Society of Children’s Book Writers and Illustrators (SCBWI)

SCBWI is a mentorship program specifically tailored to authors of children’s books. Once you become a member of SCBWI, you are eligible to apply to a mentorship program. The organization offers these mentoring opportunities in various formats. Fees range from free to $1350, as each region offers unique programming.

Romance Writers of America

RWA offers the Romance Author Mentorship Program, which caters to aspiring writers in the romance genre. This is a 5-month program to work one-on-one with a mentor that specializes in this genre. RWA also offers educational programming as a supplement, teaching about various topics related to a writing career.

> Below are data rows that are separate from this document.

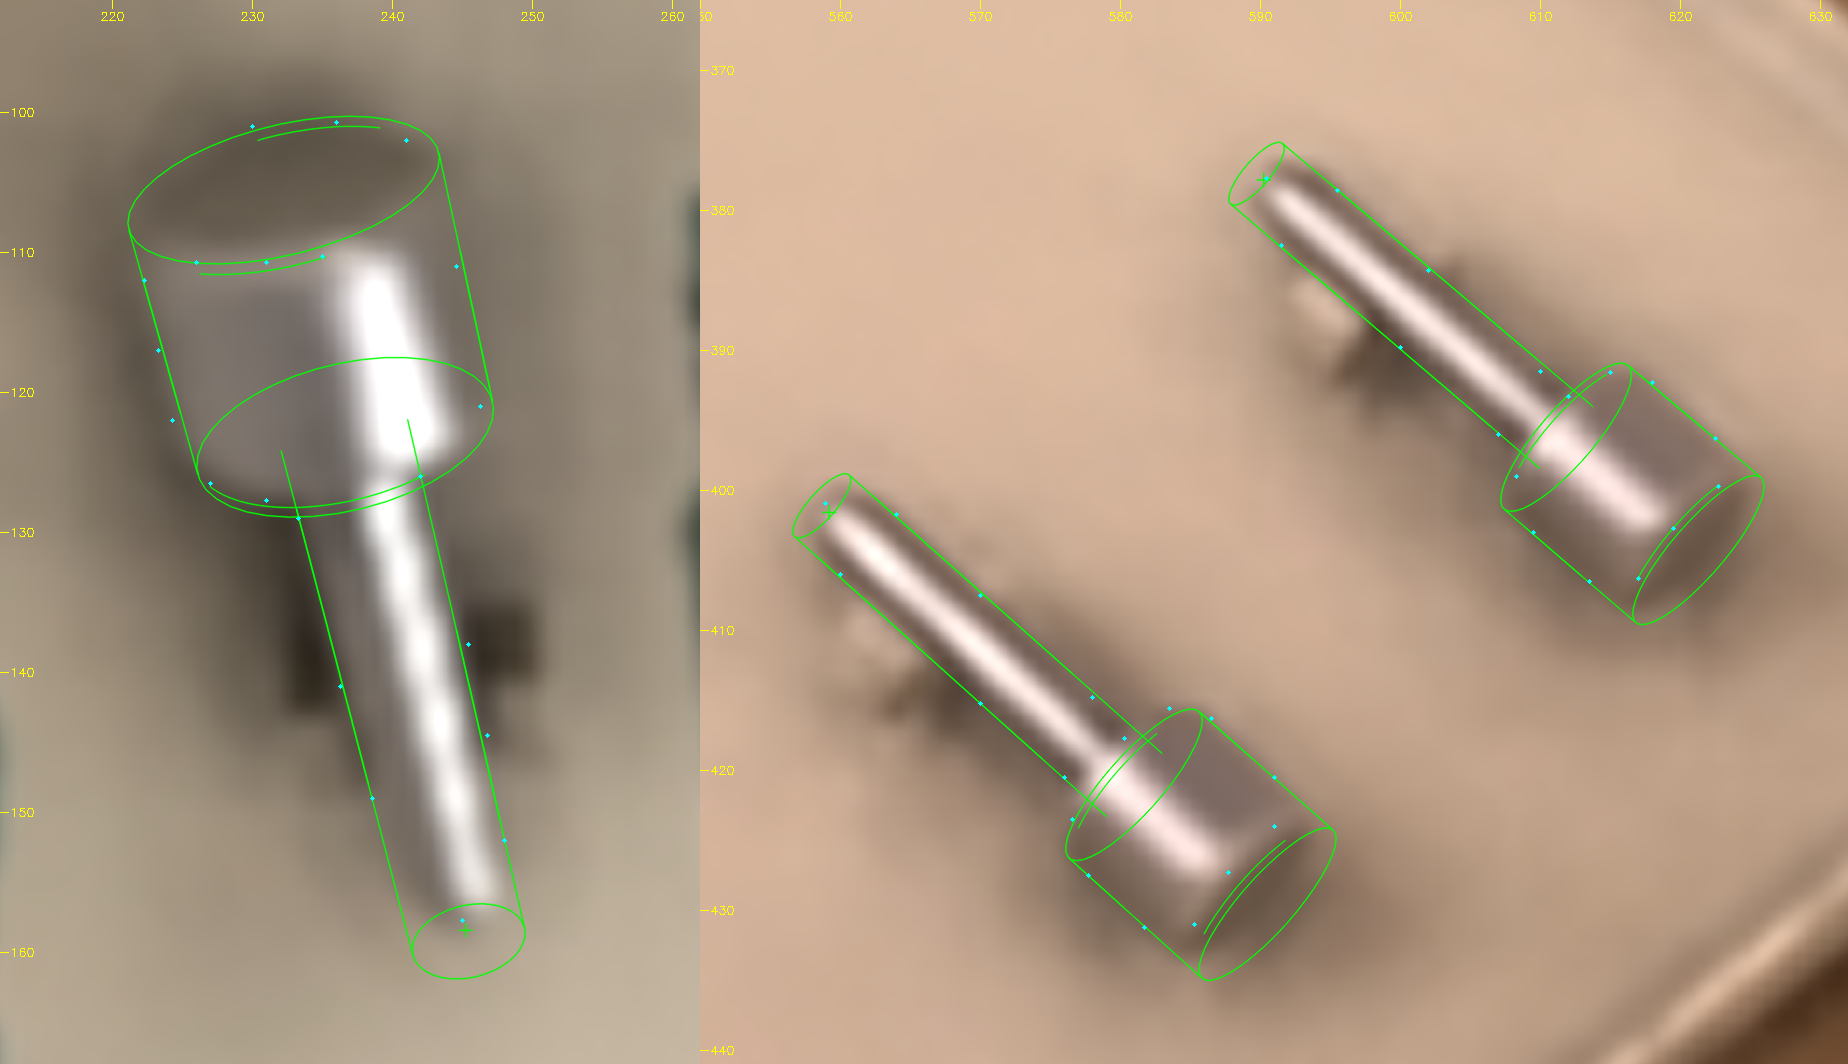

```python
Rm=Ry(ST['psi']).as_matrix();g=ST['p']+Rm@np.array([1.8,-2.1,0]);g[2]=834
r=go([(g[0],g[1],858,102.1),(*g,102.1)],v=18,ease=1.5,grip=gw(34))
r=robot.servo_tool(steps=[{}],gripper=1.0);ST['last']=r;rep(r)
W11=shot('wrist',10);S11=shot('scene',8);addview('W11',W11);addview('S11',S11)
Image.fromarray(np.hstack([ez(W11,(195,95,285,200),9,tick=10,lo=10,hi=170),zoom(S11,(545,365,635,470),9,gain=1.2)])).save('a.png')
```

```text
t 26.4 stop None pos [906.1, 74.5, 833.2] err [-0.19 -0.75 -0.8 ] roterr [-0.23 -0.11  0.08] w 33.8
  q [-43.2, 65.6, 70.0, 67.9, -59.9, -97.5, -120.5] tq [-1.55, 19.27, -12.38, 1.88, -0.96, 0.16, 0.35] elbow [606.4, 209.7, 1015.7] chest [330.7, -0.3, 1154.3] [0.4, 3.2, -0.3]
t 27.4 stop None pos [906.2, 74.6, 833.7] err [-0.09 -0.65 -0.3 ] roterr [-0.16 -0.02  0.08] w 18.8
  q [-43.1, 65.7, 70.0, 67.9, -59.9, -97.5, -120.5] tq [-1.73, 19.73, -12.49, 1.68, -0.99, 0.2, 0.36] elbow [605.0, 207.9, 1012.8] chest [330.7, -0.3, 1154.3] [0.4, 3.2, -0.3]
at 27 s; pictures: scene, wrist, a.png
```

“A good mentor helps you to see your work with new eyes. They will inspire you to elevate your writing to a higher level. They will believe in your power to create, even when you don’t.” ~Elizabeth Chatsworth, mentee

Women’s Fiction Writers Association

WFWA offers a semi-annual mentorship program tailored to female authors. The program pairs published authors with debut writers who are working toward publication themselves. They also assist seasoned authors who wish to improve their craft within the fiction genre. Mentors will work with the mentee to refine three chapters of their manuscript for three months.

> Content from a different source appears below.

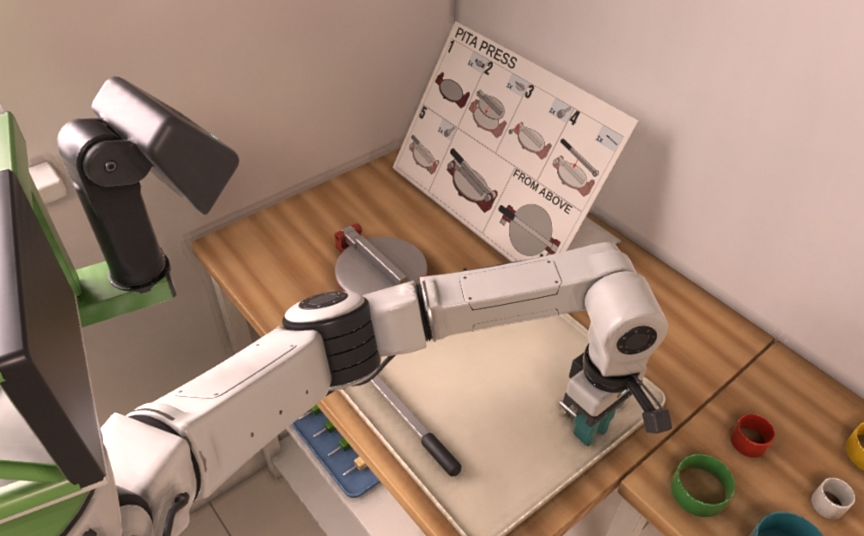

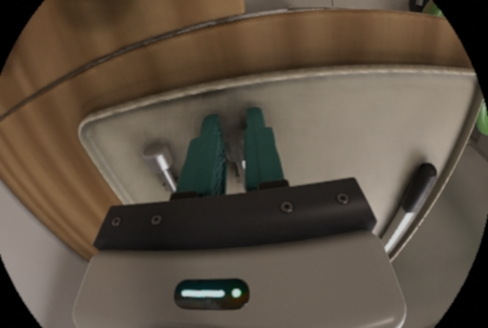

3 Ways to Find a Writing Mentor

There is a multitude of ways to find a writing mentor aside from an online search for writing mentorship programs. A writing mentor can be discovered anywhere writers might convene. Keep in mind that it is no longer necessary for a writing mentor to be geographically local. Many mentors teach their mentees via Zoom or other digital platforms.

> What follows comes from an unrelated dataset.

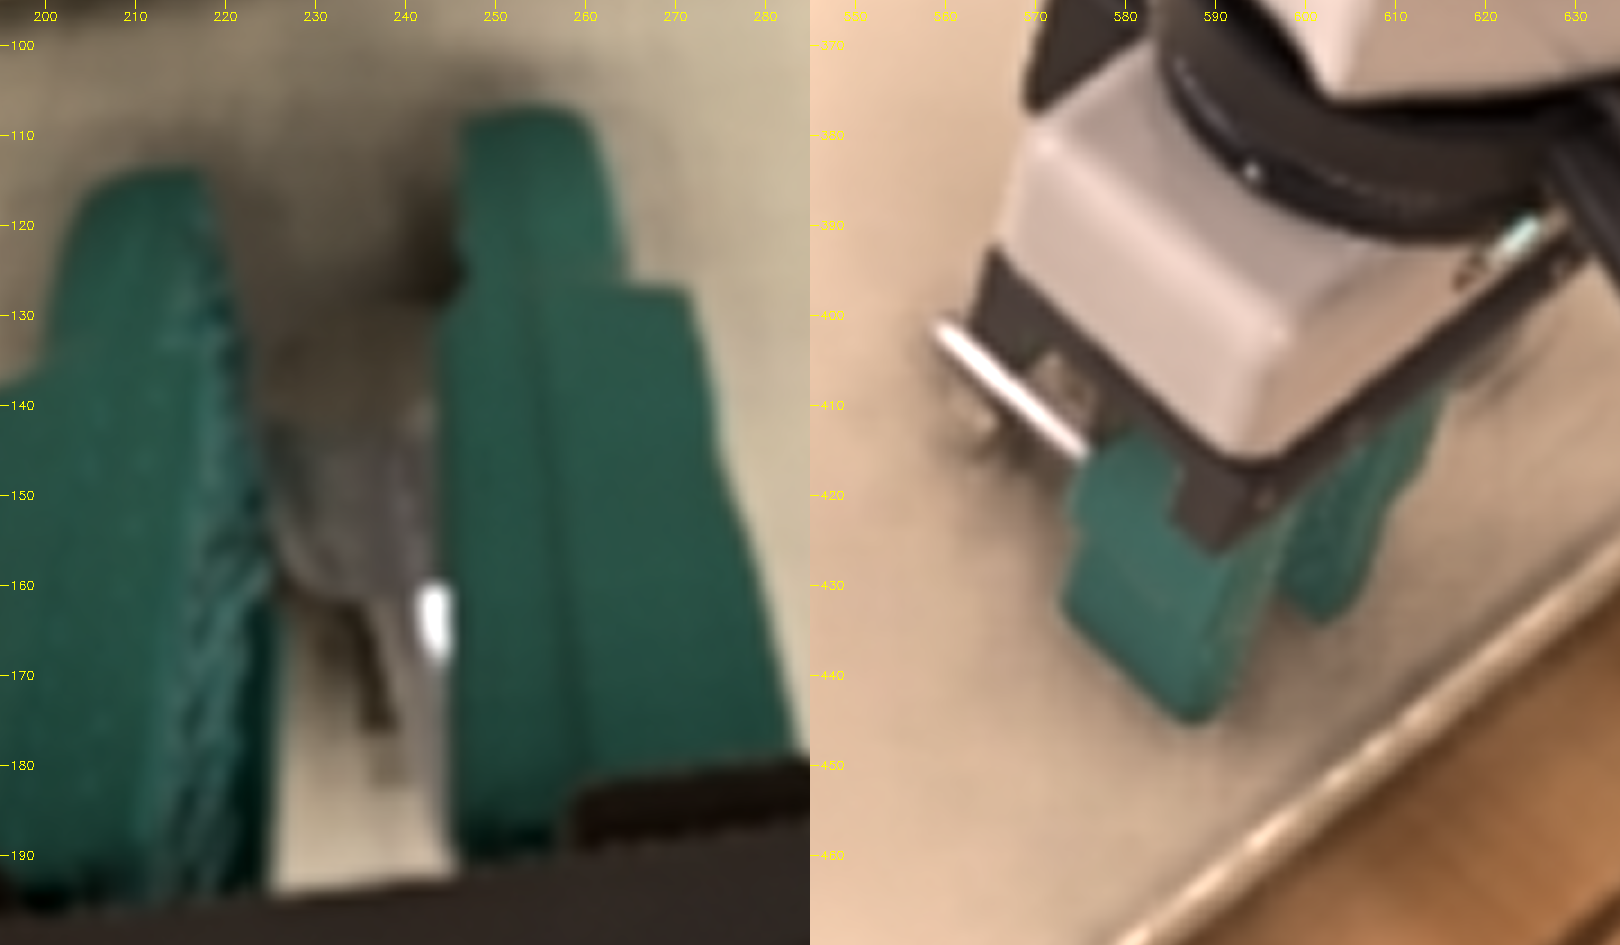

Ideas on settings in which to find these invaluable mentor resources include:

  1. Join a writer’s group. Writing communities abound—at bookstores, libraries, or MeetUp groups—and they are an excellent source for finding mentors. Join a couple of communities and participate in their seminars or workshops. Reach out to an experienced author and ask them if they’d be interested in mentoring you.
  2. Take a college course. Sign up for a college writing class or enroll in a master class. Many writing professors moonlight as mentors. If you feel a good connection with the instructor, go ahead and ask them if they would become your writing mentor.
  3. Attend professional events. Writer’s organizations offer several opportunities for finding a mentor. There will be breakout sessions, lectures, classes, and mix and mingles at conferences or seminars, all of which provide great options for meeting professional writers.

Refine Your Book Project With Expert Editing and Design

Once you’ve found your mentor and have honed your self-publishing book project, it is time for the final editing and book design steps. The pros at Gatekeeper Press offer a full menu of publishing services to help you create an exceptional finished product. Call Gatekeeper Press at (866) 535-0913 or contact us online today!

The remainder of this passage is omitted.